16. SUBSEQUENT EVENTS

 

On April 5, 2020, the Company entered into certain exchange agreements separately with certain U.S. and non-U.S. holders of certain convertible promissory notes issued by the Company on January 21, 2020. The non-U.S. holders are qualified as "non-U.S. Persons" as defined in Regulation S of the Securities Act of 1933, as amended (the "Securities Act"). The U.S. holder is an "accredited investor" as that term is defined in Rule 501(a) of Regulation D. Pursuant to the Exchange Agreements, the holders agreed to deliver the Notes to the Company for cancellation, of which the aggregate principal amount plus accrued interest expenses are $931,584.07, and the Company agreed to issue to the holders an aggregate of 506,297 shares of the Company's common stock, par value $0.001 per share, and warrants to purchase 506,297 shares of Common Stock.

 

On April 20, 2020, the Company entered into certain exchange agreements separately with additional non-U.S. holders of certain convertible promissory notes issued by the Company on August 28 and September 4, 2019. The non-U.S. holders are qualified as "non-U.S. Persons" as defined in Regulation S of the Securities Act. Pursuant to the Exchange Agreements, the holders agreed to deliver such notes to the Company for cancellation, of which the aggregate principal amount plus accrued interest expenses are $515,195.84, and the Company agreed to issue to the holders an aggregate of 289,438 shares of the Company's common stock, par value $0.001 per, and warrants to purchase 289,438 shares of Common Stock.

 

In May 2020, the Company received capital contributions of approximately $1,602,040 in cash from 40 investors through private placements of the sale of certain number of Common Stocks for the purchase price of $2.25 per share of Common Stock and a free warrant attaches with each Common stock that was purchased.
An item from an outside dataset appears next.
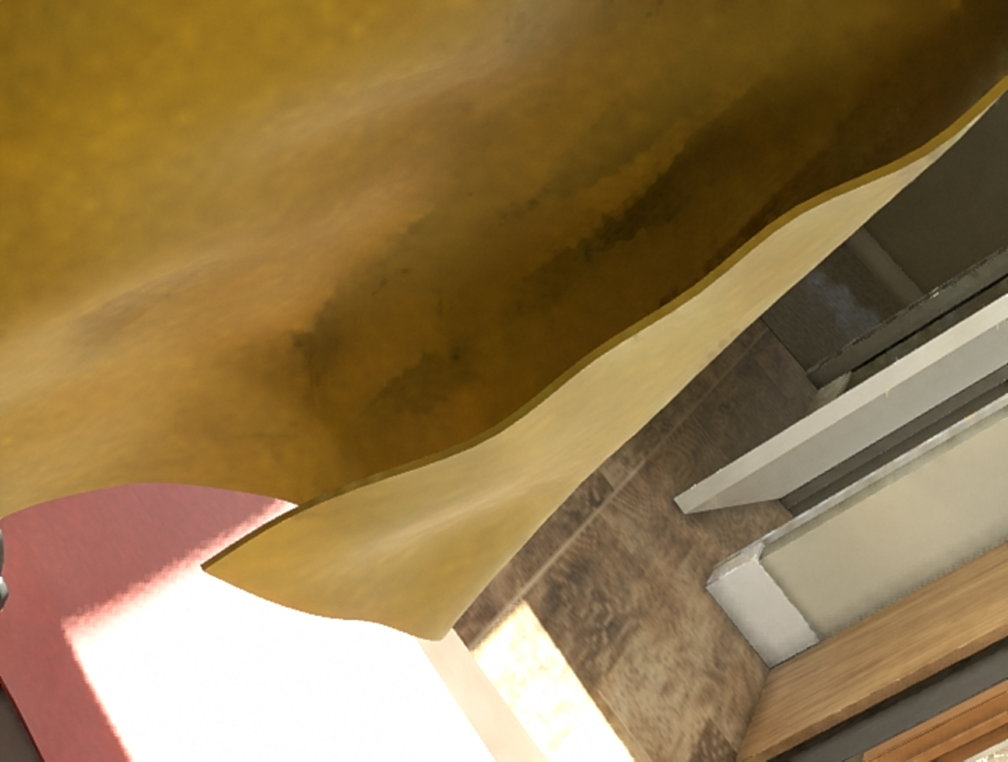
The exercise price of the warrant will be at $6.00 per common stock with a mandatory redemption at $9.00 per common stock pursuant to the terms and conditions of the warrants.

 

The Company has evaluated subsequent events through the date which the financial statements were available to be issued. All subsequent events requiring recognition as of March 31, 2020 have been incorporated into these financial statements and there are no subsequent events that require disclosure in accordance with FASB ASC Topic 855, "Subsequent Events."